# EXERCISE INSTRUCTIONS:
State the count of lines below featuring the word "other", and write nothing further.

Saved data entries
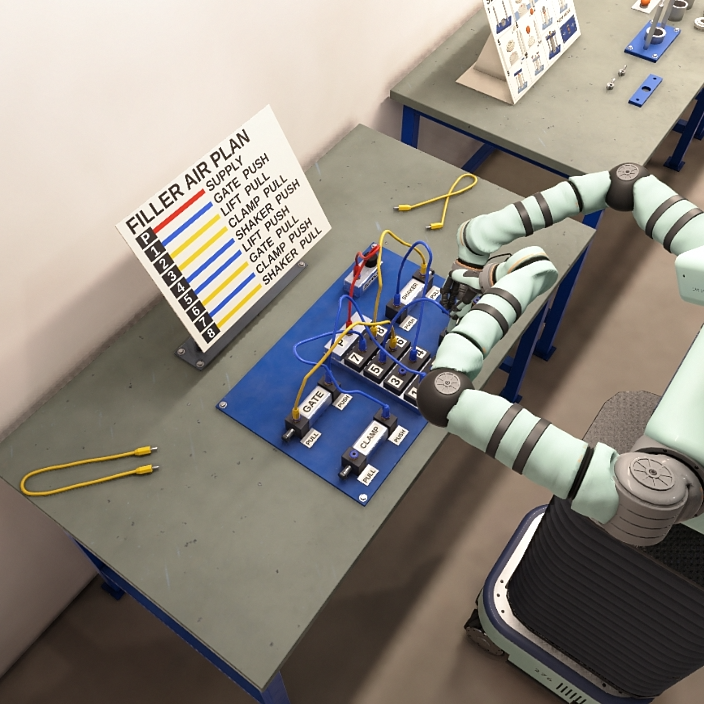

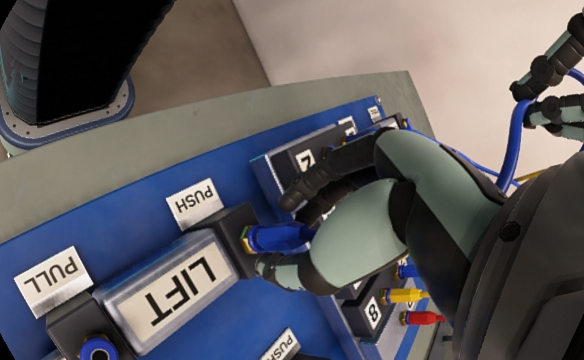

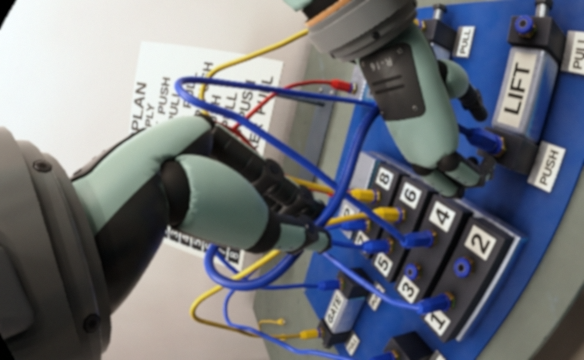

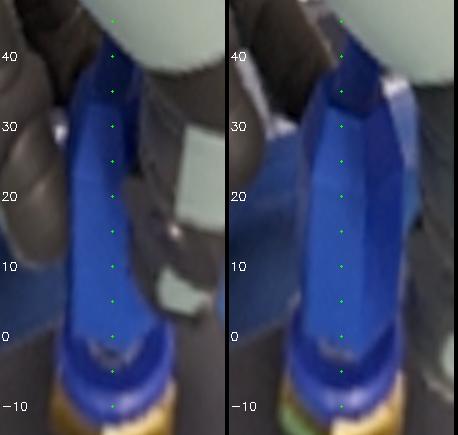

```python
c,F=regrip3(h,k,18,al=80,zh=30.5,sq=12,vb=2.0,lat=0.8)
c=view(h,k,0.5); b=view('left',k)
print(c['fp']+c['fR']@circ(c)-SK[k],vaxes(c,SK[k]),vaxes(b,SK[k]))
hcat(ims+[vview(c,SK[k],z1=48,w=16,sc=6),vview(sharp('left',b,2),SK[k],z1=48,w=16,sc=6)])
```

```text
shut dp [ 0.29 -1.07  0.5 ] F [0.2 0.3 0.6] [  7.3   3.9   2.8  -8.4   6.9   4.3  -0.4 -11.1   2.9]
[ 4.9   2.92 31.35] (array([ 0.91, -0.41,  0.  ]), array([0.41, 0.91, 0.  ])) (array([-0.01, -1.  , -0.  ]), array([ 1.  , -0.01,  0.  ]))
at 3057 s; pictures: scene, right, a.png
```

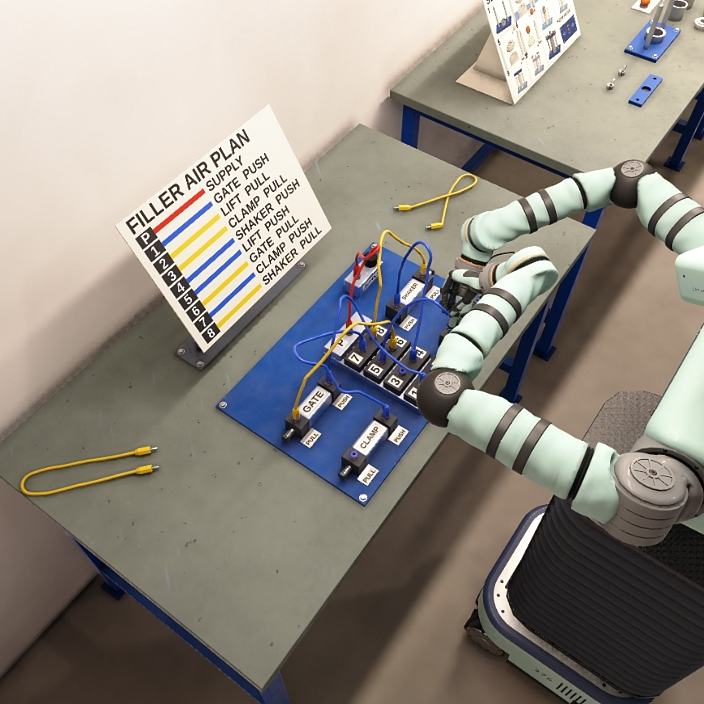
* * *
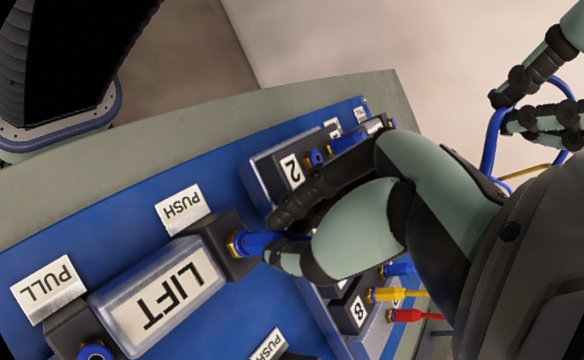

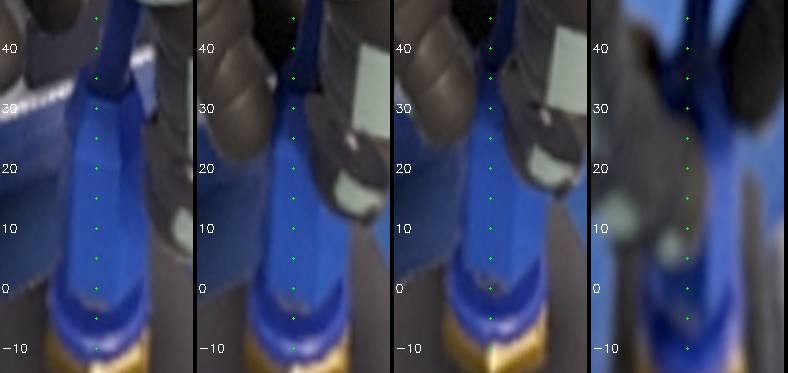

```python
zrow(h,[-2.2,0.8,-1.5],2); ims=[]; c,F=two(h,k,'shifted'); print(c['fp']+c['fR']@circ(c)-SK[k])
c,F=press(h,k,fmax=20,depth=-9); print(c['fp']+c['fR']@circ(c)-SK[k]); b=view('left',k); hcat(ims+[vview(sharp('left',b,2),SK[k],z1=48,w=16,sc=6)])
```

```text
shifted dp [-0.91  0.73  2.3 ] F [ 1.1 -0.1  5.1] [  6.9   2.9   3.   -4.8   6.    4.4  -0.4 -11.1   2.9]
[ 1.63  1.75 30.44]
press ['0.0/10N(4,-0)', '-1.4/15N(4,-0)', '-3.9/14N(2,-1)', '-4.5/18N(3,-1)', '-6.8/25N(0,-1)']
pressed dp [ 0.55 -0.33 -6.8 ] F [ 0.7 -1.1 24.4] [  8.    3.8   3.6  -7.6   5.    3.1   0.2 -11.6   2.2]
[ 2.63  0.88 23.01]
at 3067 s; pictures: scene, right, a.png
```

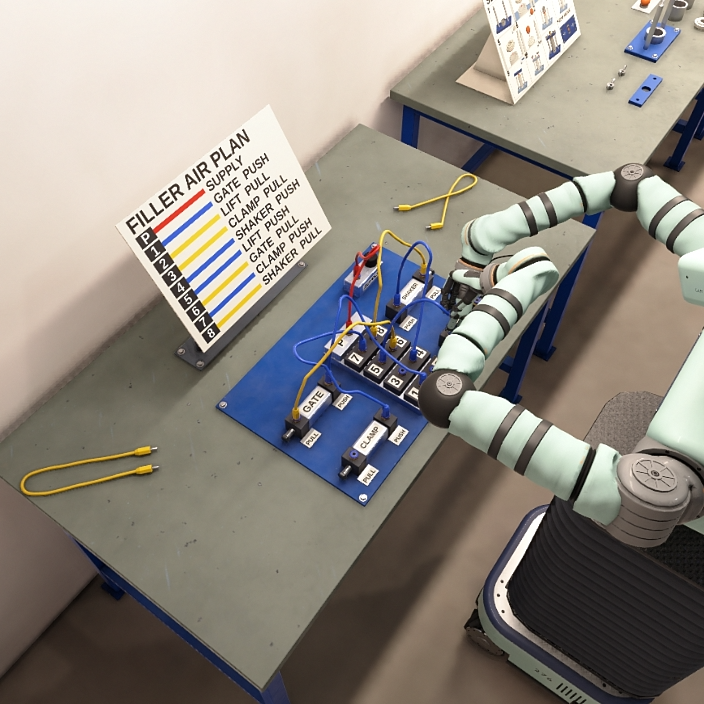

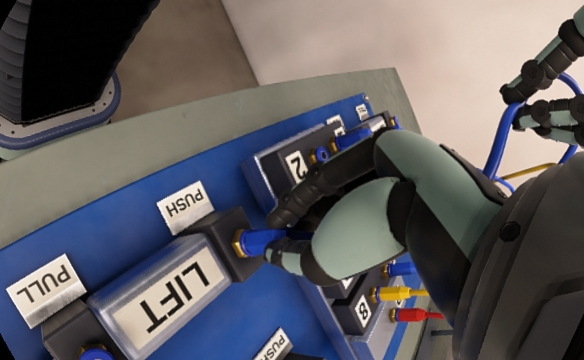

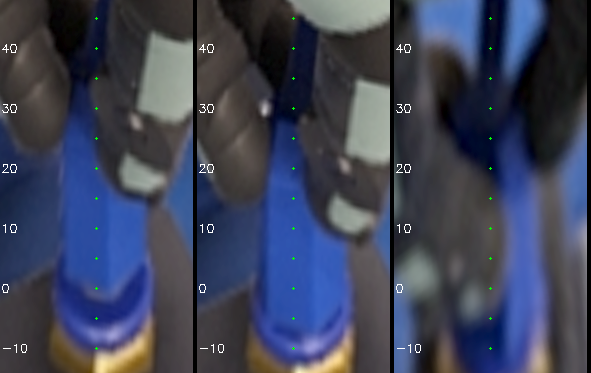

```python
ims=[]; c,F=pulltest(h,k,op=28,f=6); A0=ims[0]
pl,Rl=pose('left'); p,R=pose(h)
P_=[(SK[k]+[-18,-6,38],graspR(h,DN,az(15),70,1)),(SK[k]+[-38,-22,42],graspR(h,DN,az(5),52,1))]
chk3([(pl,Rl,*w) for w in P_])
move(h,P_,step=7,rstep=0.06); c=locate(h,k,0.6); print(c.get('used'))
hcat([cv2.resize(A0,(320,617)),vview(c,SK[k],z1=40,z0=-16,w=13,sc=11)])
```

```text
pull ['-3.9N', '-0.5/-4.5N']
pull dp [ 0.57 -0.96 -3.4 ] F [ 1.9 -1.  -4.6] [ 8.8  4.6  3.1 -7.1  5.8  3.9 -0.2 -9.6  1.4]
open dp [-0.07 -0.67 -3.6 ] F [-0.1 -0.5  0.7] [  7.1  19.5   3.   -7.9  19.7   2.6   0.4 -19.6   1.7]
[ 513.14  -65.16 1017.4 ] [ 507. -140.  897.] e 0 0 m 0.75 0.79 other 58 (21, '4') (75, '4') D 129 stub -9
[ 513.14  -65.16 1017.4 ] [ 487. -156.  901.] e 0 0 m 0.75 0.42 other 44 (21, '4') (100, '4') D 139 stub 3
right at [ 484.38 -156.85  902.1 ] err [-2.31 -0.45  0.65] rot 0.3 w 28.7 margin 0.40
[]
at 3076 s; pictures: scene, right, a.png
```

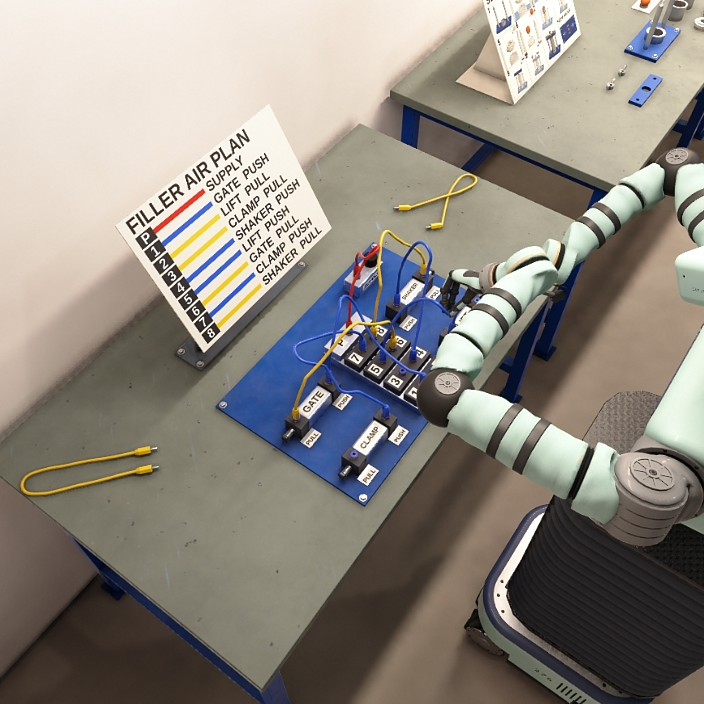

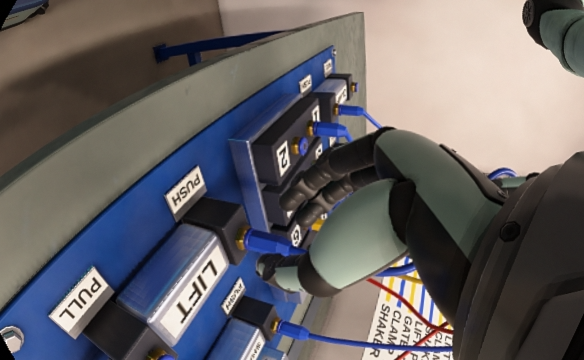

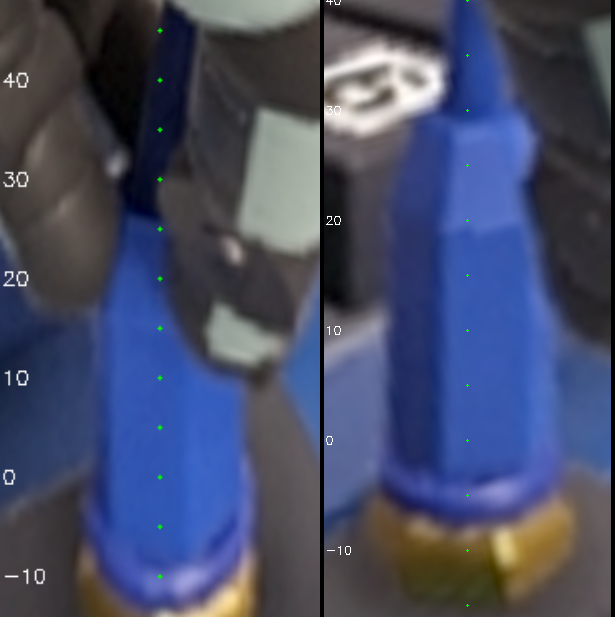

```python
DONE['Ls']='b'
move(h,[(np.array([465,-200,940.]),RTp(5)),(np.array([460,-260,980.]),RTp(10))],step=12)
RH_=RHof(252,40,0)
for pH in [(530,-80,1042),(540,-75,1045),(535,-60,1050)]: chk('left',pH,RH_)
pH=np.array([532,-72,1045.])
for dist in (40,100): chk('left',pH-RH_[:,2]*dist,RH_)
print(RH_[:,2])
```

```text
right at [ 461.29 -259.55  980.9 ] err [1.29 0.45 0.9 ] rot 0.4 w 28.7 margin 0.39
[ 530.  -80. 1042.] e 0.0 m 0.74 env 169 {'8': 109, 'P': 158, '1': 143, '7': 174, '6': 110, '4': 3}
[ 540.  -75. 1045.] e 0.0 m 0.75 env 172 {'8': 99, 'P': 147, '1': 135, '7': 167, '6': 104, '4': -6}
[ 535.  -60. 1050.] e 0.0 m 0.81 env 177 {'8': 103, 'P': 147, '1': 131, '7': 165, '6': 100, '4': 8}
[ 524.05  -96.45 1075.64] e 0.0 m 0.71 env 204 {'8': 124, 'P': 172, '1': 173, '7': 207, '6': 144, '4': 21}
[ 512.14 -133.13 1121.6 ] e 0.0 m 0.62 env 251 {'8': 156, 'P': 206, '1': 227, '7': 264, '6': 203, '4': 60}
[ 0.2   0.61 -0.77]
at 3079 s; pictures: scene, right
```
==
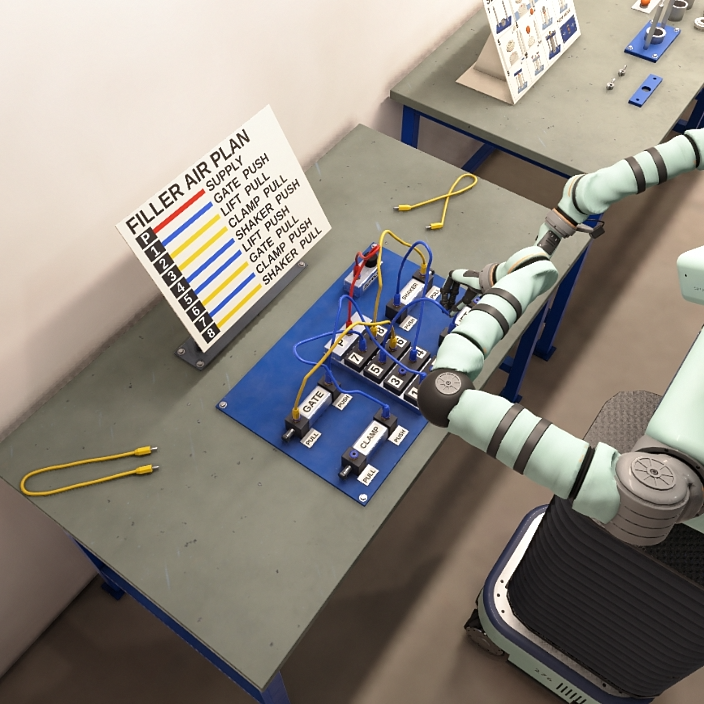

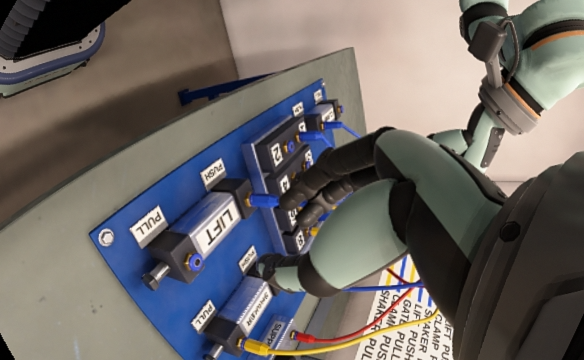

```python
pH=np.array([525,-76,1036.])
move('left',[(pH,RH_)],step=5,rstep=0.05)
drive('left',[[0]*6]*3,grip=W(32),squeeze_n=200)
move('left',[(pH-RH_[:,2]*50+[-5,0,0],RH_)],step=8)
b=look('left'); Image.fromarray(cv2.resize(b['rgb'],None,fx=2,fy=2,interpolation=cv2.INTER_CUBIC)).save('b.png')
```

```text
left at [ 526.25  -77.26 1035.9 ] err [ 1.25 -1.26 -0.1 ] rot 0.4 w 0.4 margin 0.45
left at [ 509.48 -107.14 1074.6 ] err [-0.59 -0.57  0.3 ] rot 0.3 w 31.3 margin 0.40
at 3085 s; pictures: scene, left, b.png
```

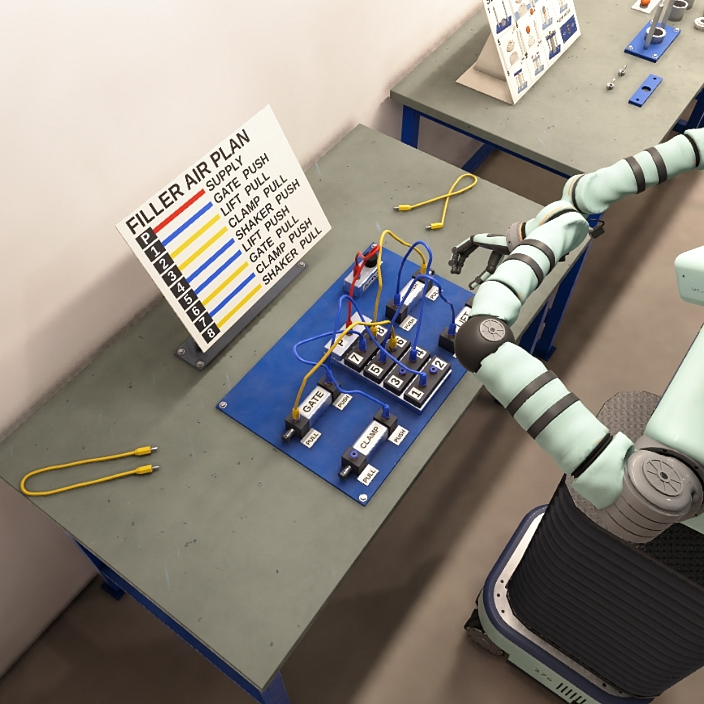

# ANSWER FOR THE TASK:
2